U.S. East Coast brought to standstill by blizzard
NEW YORK — A blizzard with hurricane-force winds brought much of the U.S. East Coast to a standstill Saturday, dumping as much as a metre of snow, stranding tens of thousands of travellers and shutting down the nation’s capital and its largest city.
After days of weather warnings, most of the 80 million people in the storm’s path heeded requests to stay home and off the roads. Yet at least 17 deaths were blamed on the weather — most from traffic accidents, but several people also died while shovelling snow.
And more snow was to come, with dangerous conditions expected to persist until early Sunday, forecasters said.
“This is going to be one of those generational events, where your parents talk about how bad it was,” Ryan Maue, a meteorologist for WeatherBell Analytics, said from Tallahassee, Florida, which saw some flakes.
The system dropped snow from the Gulf Coast to New England.

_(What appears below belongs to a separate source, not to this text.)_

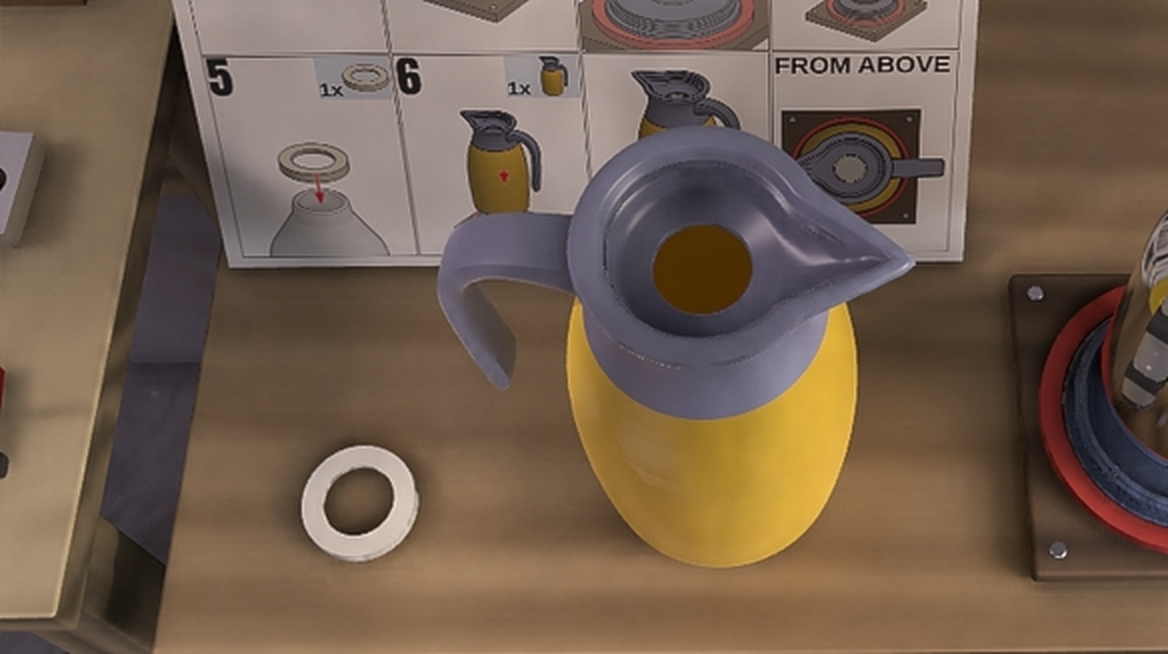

By afternoon, areas near Washington had surpassed 75 centimetres.
Besides snow and wind, the National Weather Service predicted two to three centimetres of ice for the Carolinas and potentially serious coastal flooding for the mid-Atlantic region.
“This is kind of a Top 10 snowstorm,” said weather service winter storm expert Paul Kocin, who co-wrote a two-volume textbook on blizzards. And for New York and Washington this looks like Top 5, he said: “It’s a big one.”
By early evening, the core of the system was rolling away from Washington toward New York, where normally bustling streets around Rockefeller Center, Penn Station and other landmarks were mostly empty. With Broadway shows dark, thin crowds shuffled through a different kind of Great White Way in Times Square.
The ice and snow cancelled more than 4,400 flights on Saturday, bringing the weekend total to 6,300. Airlines hoped to be back in business by Sunday afternoon.